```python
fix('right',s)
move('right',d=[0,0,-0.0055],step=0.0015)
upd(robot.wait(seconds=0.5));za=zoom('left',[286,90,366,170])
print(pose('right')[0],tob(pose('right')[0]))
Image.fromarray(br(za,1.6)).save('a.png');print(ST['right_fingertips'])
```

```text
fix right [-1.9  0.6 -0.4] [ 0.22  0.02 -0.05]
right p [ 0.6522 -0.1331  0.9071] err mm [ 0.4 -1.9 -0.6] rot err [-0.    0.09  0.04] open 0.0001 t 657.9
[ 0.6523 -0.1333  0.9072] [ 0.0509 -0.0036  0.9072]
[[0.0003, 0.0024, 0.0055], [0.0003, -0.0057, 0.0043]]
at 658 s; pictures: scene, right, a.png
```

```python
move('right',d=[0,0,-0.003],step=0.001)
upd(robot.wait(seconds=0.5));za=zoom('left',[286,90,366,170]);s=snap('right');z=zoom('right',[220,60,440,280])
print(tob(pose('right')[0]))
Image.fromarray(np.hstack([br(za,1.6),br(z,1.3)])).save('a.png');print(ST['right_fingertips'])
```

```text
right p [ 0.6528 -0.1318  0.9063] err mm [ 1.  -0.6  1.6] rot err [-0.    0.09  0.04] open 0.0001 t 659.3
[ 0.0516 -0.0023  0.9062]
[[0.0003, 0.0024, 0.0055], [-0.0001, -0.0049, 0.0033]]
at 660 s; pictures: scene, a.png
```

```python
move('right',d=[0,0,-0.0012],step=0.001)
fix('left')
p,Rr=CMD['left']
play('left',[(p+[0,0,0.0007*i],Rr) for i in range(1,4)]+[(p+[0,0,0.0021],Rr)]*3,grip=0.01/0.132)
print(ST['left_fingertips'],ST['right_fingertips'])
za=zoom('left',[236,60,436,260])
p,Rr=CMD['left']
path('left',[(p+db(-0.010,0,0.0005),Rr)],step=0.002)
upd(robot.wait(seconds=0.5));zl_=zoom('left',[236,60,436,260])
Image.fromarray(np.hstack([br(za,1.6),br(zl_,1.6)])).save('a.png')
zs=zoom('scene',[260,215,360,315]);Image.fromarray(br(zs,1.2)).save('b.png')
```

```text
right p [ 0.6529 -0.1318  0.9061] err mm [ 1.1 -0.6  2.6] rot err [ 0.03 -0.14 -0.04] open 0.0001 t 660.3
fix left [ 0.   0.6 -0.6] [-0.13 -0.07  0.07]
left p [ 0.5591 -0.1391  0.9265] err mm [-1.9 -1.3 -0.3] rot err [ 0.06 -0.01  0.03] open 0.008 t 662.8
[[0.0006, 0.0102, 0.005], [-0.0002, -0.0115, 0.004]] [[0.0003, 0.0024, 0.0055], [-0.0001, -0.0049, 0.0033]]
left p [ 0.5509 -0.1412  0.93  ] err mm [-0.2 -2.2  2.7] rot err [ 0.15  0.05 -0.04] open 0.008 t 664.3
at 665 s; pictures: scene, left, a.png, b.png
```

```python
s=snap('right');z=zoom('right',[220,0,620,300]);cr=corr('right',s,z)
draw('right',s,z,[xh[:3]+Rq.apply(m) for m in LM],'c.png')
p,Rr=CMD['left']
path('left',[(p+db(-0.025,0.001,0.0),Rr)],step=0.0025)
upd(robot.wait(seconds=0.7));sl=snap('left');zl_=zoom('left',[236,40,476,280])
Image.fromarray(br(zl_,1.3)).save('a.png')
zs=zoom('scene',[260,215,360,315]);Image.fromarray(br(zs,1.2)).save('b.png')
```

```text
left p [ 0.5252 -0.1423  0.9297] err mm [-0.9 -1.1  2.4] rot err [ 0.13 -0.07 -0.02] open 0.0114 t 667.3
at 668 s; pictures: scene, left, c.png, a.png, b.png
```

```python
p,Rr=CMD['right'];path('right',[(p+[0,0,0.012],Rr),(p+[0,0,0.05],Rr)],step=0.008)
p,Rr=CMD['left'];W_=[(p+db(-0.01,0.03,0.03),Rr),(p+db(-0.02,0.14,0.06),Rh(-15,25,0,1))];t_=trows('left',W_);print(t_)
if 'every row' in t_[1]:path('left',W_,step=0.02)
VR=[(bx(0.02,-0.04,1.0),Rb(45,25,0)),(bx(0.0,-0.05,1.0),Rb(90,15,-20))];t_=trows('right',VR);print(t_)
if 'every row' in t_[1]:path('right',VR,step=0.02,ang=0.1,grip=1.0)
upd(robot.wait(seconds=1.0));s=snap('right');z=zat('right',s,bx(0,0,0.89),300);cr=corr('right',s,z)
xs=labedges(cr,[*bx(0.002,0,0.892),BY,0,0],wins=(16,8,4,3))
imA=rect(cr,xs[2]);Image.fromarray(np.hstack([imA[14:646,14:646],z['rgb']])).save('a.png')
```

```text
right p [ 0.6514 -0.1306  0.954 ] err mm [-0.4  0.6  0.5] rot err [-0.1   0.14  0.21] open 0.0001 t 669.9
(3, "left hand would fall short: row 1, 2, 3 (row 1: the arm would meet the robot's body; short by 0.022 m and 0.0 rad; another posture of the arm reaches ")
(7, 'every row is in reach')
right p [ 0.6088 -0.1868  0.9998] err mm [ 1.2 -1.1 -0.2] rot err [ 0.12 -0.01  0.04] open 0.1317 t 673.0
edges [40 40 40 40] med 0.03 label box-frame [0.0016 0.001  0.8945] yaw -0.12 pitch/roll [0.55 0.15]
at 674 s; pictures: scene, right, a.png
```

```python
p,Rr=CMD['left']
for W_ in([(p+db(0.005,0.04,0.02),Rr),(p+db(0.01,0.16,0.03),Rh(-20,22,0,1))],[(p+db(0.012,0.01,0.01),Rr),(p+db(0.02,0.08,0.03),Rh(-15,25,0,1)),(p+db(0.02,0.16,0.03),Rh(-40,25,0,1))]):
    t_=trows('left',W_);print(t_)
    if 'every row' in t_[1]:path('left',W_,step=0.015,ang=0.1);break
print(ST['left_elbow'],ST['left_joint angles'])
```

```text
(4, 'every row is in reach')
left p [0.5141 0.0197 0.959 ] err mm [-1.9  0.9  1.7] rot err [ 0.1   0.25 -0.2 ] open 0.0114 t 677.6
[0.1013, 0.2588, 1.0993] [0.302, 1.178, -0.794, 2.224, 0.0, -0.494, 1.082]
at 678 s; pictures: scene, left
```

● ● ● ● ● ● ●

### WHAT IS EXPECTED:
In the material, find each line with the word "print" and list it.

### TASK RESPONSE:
print(pose('right')[0],tob(pose('right')[0]))
Image.fromarray(br(za,1.6)).save('a.png');print(ST['right_fingertips'])
print(tob(pose('right')[0]))
Image.fromarray(np.hstack([br(za,1.6),br(z,1.3)])).save('a.png');print(ST['right_fingertips'])
print(ST['left_fingertips'],ST['right_fingertips'])
p,Rr=CMD['left'];W_=[(p+db(-0.01,0.03,0.03),Rr),(p+db(-0.02,0.14,0.06),Rh(-15,25,0,1))];t_=trows('left',W_);print(t_)
VR=[(bx(0.02,-0.04,1.0),Rb(45,25,0)),(bx(0.0,-0.05,1.0),Rb(90,15,-20))];t_=trows('right',VR);print(t_)
    t_=trows('left',W_);print(t_)
print(ST['left_elbow'],ST['left_joint angles'])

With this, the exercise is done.